Central & South Asia
Pakistan group hit by UN sanctions
Jamaat-ud-Dawa alleged to have links to armed group accused of role in Mumbai attacks.
Last Modified: 11 Dec 2008 12:22 GMT

The sanctions against Jamaat-ud-Dawa come in the wake of last month's deadly assaults in Mumbai [AFP]

A UN Security Council panel has said that a charity based in Pakistan is a front group for the organisation blamed by India for last month's deadly attacks on Mumbai.

Jamaat-ud-Dawa is operating for Lashkar-e-Taiba, also a Pakistan-based group, and is subject to UN sanctions on terrorist organisations, the al-Qaida and Taliban Sanctions Committee said on Wednesday.

The panel also approved the designation of four people suspected of involvement in the Mumbai attack as terrorists.

The men include Zaki-ur-Rehman Lakhvi, Lashkar's chief of operations, whose arrest was announced by Pakistan on Wednesday.

The others are Hafiz Muhammad Saeed, the Jamaat-ud-Dawa chief; Haji Muhammad Ashraf, its chief of finance; and Mahmoud Mohammad Ahmed Bahaziq, a financier with the group.

The sanctions package against Jamaat-ud-Dawa came a day after India appealed to the Security Council that restrictions be imposed on the group.

Asset freeze

The sanctions against Jamaat-ud-Dawa and the four individuals include an asset freeze, ban of travel and an arms embargo.

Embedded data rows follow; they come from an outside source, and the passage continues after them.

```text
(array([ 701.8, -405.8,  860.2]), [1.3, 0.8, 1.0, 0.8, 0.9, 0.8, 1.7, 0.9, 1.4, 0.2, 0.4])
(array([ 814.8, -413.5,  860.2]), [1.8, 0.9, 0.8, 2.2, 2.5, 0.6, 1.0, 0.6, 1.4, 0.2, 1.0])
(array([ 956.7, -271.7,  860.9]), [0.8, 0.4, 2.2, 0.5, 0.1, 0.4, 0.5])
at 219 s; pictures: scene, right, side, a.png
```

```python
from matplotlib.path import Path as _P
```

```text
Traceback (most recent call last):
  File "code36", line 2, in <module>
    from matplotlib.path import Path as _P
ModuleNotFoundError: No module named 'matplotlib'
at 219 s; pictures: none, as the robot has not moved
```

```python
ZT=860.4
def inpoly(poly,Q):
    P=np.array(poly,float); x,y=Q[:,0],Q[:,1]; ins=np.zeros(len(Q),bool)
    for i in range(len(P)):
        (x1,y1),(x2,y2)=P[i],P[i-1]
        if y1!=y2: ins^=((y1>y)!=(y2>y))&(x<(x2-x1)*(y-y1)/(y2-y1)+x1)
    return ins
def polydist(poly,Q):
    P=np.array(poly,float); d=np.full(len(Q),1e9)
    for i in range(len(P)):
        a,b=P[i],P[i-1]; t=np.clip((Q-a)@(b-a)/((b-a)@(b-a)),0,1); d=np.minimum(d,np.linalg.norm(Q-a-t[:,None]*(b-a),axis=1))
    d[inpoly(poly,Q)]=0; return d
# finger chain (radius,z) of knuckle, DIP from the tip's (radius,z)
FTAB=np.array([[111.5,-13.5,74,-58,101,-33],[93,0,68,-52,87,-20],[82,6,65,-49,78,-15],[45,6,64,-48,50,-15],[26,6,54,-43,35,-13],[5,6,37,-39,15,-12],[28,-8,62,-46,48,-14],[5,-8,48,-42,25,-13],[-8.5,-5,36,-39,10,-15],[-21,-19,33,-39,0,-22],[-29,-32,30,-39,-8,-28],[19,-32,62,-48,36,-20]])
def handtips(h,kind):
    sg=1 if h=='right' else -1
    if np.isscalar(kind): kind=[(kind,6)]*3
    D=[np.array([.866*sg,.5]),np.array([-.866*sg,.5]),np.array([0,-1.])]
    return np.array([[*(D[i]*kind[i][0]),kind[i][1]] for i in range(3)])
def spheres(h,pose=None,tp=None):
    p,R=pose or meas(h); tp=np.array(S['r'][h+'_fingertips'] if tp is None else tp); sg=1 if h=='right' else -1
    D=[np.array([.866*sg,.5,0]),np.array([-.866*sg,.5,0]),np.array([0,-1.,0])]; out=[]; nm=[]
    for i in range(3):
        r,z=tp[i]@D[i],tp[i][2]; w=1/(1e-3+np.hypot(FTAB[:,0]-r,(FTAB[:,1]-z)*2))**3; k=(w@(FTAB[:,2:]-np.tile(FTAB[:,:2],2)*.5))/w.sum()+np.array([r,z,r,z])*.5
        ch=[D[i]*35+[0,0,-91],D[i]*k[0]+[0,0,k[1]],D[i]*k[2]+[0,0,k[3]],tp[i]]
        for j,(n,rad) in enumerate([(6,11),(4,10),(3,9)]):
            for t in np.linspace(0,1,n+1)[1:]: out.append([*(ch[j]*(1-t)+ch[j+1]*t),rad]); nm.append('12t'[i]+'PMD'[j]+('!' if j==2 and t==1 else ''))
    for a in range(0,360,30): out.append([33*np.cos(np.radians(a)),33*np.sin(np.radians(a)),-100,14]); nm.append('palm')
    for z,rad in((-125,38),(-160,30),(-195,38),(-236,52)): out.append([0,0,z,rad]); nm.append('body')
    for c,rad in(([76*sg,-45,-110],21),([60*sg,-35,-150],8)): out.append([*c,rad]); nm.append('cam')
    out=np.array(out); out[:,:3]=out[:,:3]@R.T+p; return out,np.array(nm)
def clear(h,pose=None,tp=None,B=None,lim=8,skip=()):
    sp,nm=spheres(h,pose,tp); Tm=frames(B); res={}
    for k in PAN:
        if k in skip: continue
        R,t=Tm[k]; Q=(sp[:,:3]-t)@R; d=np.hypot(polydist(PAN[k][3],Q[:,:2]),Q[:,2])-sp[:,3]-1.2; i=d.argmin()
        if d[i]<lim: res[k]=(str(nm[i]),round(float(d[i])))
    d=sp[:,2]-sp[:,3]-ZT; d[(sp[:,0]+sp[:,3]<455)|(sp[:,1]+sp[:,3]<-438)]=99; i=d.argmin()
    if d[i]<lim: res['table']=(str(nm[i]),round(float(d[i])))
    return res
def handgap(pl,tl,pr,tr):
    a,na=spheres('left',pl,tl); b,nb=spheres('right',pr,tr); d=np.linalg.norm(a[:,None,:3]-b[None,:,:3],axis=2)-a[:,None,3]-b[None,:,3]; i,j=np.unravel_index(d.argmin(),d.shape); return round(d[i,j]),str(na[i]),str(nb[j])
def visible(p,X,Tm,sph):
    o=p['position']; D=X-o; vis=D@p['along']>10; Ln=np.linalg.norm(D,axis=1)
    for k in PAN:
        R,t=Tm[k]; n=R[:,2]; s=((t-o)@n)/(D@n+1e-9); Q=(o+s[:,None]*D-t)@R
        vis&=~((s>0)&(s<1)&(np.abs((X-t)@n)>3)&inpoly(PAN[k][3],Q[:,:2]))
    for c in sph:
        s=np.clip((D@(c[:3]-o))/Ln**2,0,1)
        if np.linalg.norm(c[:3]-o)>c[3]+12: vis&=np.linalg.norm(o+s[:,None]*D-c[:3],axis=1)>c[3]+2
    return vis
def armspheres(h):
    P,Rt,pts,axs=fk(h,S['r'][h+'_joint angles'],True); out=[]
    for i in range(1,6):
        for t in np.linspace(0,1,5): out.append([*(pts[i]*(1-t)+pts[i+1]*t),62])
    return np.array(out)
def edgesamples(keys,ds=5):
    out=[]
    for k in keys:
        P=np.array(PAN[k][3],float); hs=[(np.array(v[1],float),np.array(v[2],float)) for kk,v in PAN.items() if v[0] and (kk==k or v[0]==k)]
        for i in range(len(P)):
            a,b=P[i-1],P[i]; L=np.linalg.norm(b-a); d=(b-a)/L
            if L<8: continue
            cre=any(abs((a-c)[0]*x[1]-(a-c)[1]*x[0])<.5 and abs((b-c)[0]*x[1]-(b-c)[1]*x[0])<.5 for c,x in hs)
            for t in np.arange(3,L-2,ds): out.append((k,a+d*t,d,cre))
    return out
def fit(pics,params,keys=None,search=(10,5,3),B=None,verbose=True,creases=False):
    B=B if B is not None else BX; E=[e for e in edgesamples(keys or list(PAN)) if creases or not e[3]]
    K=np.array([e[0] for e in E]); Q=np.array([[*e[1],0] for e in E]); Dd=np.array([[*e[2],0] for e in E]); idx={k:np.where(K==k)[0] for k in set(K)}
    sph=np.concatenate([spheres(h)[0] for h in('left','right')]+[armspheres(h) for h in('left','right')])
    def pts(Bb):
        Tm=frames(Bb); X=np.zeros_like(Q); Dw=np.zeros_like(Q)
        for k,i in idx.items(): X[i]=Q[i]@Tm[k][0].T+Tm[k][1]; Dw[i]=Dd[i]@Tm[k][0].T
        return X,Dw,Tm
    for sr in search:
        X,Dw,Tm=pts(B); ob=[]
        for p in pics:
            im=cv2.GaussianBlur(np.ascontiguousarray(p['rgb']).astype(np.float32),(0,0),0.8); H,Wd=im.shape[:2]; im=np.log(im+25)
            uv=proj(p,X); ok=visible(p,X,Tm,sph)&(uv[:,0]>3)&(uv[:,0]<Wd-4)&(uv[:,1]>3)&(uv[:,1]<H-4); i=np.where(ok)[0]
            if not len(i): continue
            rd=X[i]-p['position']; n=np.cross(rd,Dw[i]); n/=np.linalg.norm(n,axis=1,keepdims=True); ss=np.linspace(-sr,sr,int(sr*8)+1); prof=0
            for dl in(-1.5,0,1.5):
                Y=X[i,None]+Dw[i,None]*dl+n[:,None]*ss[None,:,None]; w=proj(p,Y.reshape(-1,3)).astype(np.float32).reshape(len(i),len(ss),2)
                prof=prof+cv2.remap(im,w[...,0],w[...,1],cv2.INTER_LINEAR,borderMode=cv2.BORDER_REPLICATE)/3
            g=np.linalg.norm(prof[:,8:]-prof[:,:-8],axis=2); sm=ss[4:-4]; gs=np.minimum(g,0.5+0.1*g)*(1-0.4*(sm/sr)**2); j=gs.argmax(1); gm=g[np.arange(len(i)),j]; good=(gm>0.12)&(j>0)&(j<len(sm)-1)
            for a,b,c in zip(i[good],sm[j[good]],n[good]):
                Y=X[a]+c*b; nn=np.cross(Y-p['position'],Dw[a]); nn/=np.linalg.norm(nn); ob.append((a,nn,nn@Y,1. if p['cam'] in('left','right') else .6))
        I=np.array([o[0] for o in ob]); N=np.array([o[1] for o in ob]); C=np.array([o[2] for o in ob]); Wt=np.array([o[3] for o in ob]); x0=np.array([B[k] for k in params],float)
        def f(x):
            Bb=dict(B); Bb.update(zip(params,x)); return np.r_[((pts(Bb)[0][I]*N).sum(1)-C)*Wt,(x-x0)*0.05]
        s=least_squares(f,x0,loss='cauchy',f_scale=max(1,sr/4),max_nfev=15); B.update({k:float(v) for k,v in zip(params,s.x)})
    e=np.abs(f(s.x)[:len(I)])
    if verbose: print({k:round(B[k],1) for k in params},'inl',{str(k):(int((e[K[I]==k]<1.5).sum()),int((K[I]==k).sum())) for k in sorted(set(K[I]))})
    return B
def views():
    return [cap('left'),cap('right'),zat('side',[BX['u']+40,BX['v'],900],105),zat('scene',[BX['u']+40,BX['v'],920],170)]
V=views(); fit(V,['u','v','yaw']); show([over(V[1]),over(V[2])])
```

The UN panel has designated Lashkar-e-Taiba as a terrorist organisation affiliated with al-Qaida since 2005, while the US and European Union also have sanctions against the group.

Lakhvi is among the four sanctioned by the UN EPA]
The sanctions package against Jamaat-ud-Dawa comes as New Delhi presses Islamabad to act against armed groups based on Pakistani soil.

The Indian government has said that individuals based in Pakistan were responsible for a string of co-ordinated attacks on Mumbai, India’s financial capital, which left at least 171 people dead.

Lakhvi was arrested during a raid on Sunday in Pakistani Kashmir, Yousuf Raza Gilani, Pakistan’s prime minister, said on Wednesday.

Pakistani authorities have also held Zarrar Shah, an alleged Lashkar leader.

But Pakistani officials say that India is not supplying evidence from its investigation of the Mumbai attack, highlighting the tense relationship between the two nuclear-armed countries.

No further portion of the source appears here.